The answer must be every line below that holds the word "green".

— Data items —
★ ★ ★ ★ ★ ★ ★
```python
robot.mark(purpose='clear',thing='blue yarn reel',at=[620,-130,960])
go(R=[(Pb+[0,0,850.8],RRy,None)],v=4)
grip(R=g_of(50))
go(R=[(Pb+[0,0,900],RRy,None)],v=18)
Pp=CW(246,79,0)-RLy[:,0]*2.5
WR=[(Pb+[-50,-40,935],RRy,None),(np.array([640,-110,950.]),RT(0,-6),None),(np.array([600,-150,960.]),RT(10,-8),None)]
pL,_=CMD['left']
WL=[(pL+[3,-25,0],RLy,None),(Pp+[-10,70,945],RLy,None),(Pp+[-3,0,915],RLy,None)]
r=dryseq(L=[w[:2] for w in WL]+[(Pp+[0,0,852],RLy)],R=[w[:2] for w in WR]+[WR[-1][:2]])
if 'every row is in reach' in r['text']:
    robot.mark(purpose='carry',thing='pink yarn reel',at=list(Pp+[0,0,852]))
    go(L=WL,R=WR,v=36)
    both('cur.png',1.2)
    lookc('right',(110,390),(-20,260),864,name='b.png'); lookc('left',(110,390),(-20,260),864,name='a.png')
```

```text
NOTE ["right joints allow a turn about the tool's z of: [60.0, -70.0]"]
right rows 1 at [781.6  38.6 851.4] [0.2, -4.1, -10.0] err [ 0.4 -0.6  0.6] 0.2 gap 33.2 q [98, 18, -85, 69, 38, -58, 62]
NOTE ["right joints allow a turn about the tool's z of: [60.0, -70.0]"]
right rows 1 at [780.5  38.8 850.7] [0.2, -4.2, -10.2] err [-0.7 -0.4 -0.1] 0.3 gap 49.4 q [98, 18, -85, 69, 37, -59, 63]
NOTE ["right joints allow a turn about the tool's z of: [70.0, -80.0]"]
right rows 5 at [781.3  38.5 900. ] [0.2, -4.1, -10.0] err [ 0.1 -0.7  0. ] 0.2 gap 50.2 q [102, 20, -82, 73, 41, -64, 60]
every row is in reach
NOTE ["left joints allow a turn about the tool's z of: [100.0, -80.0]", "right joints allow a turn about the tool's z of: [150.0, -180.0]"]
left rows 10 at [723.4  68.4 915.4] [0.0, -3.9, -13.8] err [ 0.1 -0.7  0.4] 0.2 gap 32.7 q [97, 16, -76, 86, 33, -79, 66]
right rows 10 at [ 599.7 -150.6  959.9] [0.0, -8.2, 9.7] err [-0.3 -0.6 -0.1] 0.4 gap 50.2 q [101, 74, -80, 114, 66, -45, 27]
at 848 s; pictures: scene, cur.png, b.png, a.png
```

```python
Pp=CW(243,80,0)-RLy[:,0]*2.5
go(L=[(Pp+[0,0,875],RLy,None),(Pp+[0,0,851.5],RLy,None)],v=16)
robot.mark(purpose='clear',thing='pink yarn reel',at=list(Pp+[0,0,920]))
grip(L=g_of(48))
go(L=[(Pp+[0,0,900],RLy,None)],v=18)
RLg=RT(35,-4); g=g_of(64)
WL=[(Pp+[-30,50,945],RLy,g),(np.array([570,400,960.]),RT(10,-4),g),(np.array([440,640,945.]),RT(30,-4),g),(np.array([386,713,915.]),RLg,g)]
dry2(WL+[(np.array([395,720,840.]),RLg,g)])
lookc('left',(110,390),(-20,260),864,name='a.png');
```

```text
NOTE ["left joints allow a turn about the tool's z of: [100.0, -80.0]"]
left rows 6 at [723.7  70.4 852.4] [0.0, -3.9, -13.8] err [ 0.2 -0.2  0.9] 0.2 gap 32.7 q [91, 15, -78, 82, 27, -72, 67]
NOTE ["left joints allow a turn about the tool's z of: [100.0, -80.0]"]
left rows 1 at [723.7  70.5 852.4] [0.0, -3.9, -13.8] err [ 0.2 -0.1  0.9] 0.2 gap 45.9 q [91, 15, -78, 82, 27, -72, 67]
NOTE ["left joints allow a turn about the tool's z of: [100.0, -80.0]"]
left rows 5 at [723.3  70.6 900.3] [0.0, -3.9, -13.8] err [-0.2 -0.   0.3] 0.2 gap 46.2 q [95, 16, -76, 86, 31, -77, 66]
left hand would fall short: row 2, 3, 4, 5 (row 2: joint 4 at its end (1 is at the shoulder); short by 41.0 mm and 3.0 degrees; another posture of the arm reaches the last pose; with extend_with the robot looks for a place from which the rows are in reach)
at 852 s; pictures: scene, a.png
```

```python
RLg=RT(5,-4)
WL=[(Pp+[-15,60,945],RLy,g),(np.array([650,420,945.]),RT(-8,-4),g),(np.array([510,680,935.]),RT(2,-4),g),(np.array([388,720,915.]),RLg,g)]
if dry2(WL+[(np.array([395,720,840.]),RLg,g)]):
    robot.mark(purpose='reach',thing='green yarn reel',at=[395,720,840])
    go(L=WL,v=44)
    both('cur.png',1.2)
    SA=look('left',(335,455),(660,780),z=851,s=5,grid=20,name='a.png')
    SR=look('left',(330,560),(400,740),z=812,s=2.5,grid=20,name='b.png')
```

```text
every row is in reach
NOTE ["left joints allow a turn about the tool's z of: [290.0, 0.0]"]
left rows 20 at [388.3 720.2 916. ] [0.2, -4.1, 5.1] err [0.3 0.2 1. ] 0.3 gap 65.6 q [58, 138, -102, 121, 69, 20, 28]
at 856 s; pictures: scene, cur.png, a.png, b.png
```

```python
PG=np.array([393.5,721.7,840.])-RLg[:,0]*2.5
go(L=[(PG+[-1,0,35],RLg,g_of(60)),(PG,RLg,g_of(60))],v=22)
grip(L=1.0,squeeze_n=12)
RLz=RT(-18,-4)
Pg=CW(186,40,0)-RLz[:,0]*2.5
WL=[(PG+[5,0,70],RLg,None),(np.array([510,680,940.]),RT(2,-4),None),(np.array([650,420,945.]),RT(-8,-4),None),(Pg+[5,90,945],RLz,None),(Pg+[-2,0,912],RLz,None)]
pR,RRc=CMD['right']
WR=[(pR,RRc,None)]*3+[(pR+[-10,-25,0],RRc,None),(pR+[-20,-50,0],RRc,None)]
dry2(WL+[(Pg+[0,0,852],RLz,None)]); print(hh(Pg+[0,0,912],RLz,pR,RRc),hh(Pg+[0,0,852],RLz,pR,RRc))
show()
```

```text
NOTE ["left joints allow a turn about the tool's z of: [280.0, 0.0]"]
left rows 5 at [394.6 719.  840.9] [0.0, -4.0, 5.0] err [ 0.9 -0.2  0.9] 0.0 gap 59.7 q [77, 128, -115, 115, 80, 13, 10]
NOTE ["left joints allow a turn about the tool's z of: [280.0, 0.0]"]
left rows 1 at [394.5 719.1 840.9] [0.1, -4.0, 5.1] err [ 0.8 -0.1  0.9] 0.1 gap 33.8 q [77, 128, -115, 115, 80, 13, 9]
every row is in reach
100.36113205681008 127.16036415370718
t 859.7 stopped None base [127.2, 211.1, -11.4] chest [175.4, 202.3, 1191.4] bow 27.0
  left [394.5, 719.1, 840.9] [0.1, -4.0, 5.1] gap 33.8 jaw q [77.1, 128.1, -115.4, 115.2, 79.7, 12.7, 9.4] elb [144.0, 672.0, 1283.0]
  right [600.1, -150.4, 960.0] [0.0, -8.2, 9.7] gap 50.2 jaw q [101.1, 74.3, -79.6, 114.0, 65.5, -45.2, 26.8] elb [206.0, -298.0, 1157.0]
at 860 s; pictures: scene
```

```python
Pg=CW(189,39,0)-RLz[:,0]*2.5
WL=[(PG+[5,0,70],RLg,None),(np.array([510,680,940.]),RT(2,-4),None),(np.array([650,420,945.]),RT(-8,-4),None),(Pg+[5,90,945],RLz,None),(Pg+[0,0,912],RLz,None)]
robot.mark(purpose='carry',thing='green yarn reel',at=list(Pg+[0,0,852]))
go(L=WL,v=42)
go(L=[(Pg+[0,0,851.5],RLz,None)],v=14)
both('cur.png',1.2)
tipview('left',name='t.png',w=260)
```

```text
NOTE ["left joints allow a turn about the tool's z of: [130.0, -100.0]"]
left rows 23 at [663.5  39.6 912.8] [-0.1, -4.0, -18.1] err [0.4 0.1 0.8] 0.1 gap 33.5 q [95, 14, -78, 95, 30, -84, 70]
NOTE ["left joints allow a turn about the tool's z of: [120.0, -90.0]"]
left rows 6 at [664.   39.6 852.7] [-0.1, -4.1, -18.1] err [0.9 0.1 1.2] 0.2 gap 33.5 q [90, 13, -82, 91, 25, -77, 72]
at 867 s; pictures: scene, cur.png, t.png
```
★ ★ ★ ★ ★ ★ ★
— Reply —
    robot.mark(purpose='reach',thing='green yarn reel',at=[395,720,840])
robot.mark(purpose='carry',thing='green yarn reel',at=list(Pg+[0,0,852]))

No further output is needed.